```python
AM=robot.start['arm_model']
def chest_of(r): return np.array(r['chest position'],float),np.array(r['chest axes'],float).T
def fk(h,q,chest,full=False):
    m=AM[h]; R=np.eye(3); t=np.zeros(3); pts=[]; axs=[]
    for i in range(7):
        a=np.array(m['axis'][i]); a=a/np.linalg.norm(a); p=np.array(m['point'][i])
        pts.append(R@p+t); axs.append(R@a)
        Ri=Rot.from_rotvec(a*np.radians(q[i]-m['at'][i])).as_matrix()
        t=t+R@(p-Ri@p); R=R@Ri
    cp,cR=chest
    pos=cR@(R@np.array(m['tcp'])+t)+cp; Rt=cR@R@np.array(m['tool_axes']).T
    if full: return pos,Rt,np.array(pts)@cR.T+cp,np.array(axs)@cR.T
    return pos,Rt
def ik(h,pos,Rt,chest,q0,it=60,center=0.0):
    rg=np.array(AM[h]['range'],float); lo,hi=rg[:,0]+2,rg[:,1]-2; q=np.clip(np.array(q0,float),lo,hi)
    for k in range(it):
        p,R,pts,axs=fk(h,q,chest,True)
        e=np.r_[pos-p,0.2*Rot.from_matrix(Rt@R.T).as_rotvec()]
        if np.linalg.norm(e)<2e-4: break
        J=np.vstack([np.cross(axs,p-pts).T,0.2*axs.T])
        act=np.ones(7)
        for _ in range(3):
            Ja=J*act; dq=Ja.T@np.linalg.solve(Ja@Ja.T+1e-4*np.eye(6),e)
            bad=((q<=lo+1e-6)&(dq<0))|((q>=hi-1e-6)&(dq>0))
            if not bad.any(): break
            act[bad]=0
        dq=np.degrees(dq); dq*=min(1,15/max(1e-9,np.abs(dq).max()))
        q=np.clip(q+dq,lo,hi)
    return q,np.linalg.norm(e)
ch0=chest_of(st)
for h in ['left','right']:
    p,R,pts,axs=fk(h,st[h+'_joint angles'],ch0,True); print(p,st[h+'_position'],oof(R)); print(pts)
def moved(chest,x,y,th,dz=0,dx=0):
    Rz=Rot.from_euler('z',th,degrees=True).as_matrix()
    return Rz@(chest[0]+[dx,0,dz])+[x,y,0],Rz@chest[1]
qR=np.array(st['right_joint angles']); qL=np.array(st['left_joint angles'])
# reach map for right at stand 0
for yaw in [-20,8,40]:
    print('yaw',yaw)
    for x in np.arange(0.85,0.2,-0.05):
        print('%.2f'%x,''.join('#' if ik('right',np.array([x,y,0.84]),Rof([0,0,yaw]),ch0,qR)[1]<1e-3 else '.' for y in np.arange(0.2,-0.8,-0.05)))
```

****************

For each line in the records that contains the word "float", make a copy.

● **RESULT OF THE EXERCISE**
def chest_of(r): return np.array(r['chest position'],float),np.array(r['chest axes'],float).T
    rg=np.array(AM[h]['range'],float); lo,hi=rg[:,0]+2,rg[:,1]-2; q=np.clip(np.array(q0,float),lo,hi)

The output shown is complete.